Finance Minister, Ken Ofori-Atta, has underscored the need for all to support Government’s drive for import substitution as that could lead to the stabilization of the cedi.
Ken Ofori-Atta indicated that this is the time for Ghanaians to advance reforms and unleash local production capabilities becasue the country can no longer continue to import goods from other countries, and the Ministry would continue to work with relevant regulatory authorities to reverse the trend.
The Minister noted that the challenges the nation is currently facing are daunting and that “the exigencies of the moment have forced us to turn this crisis into an opportunity to resolve our short-term challenges and the long-term structural problems that have inhibited our economic transformation”.
Mr. Ofori-Atta reiterated the President’s call for a reduction in over dependence on imported goods and to “enhance our self-reliance”.
“Clearly, the time has come for us to put in place the foundations that would allow our Industry to be the backbone of our resilience and structural transformation.”
Ken Ofori-Atta
Giving statistics to buttress his claim for a shift from importation to local production, he disclosed that between 2017 and 2020, Government spent as much as GHS 6.874 billion on the importation of rice, GHS 3.993 billion on fish, GHS 1.881 billion on Chicken (processed), GHS 487 million on meat, GHS 281 million on vegetables and an estimated GHS 184 million on Poultry.
Mr. Ofori-Atta reaffirmed the government’s commitment to assisting local industries in producing more import substitute products such as rice, poultry, vegetable oil, toothpicks, pasta, fruit juice, bottled water, ceramic tiles, and others.
He also commended the Association of Ghana Industries (AGI) for the continuous support of policies and initiatives that supported the local industries.
Government committed to stabilizing cedi
Finance Minister further reiterated government’s commitment to stabilizing the Ghana cedi by the end of the year.
According to him, government together with the Bank of Ghana, has adopted measures including dealing with speculation which he described as one of the major causes of the depreciation of the cedi in recent times.
Mr Ofori-Atta noted that though the depreciation of the cedi has impacted the cost of doing business in the country, he is confident the rate of depreciation of the local currency will slow down and bring relief to businesses.

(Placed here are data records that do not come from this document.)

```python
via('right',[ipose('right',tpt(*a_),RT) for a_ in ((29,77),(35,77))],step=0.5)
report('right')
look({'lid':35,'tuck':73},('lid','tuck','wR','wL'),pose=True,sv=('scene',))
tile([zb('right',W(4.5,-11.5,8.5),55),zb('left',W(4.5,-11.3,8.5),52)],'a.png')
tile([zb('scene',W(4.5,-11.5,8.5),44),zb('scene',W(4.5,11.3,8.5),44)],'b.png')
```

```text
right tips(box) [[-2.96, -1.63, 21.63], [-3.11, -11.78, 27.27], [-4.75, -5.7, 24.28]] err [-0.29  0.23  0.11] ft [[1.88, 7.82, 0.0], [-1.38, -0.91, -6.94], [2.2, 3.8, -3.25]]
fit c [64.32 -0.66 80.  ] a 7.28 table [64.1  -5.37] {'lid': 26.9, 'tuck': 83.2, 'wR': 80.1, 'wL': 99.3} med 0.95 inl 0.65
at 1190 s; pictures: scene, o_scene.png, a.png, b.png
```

“As the Minister of Finance, no one needs to tell me the ravages of the cedi depreciation which has become an albatross on the neck of our local industries and the high cost of living for all citizens”.
Ken Ofori-Atta
Mr Ofori-Atta also pointed out that the dollar had strengthened against the other major foreign currencies, leading to the depreciation of the Yen, Pound and the Euro.

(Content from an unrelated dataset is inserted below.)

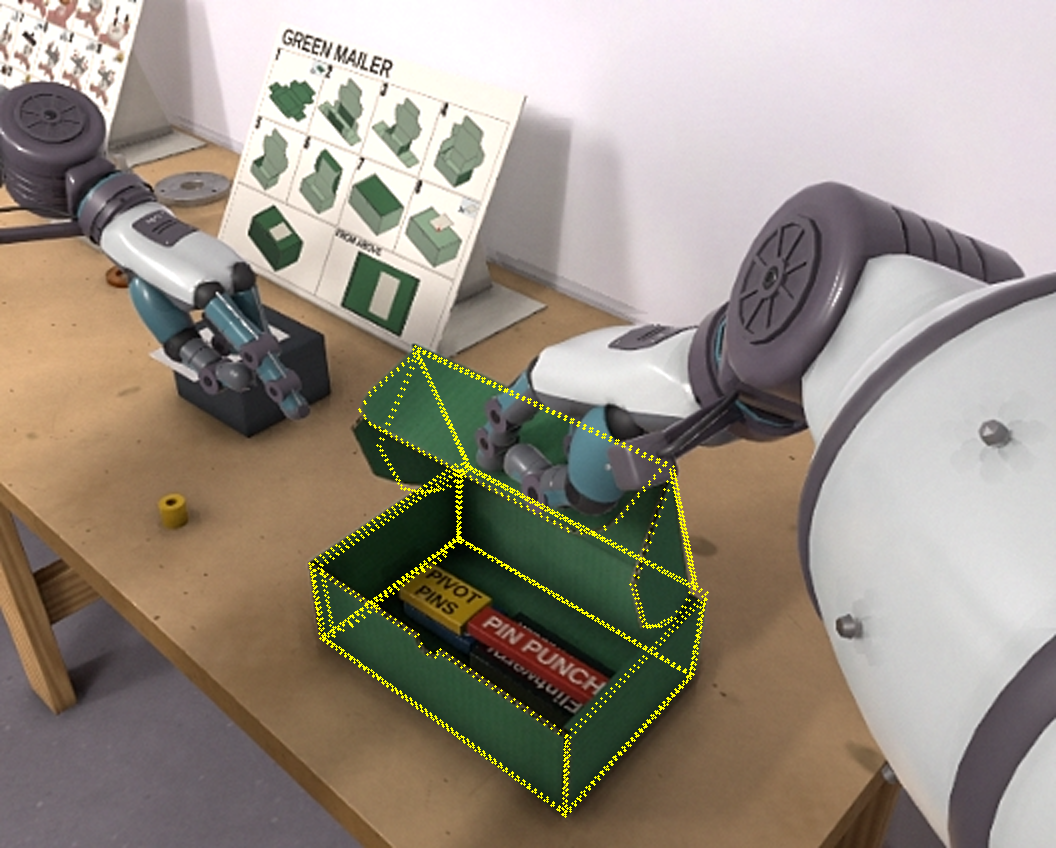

He charged industry to increase their productive capacity to stimulate job creation, adding that “we cannot continue to be a nation of importers.”
The Ghana cedi has depreciated markedly this year against the major currencies such as the dollar, pound and Euro.
The depreciation this year is quite unusual when compared to the year 2021 when the cedi depreciated against the dollar and pound by 4.1% and 3.8% respectively, but appreciated against the Euro by 3.5%.
The significant fall in the cedi so far this year has been the highest in over 22 years. Indeed, by the end of December 2007, the cedi exchange rate against US$1 was GHS0.96 and this has since depreciated to GHS13.04, equivalent to $1 (as at November 8, 2022).
Aside the usual structural bottlenecks of being an import-dependent economy that exports mainly primary products since independence, the current depreciation being experienced has been driven mainly by both domestic and external factors.
These factors include: unsustainable debt stock and debt servicing cost, failure of the government to assure investors of pursuing a credible fiscal consolidation as indicated in the 2022 budget and subsequent downgrade by major rating institutions, COVID-19 as well as the Russia-Ukraine war.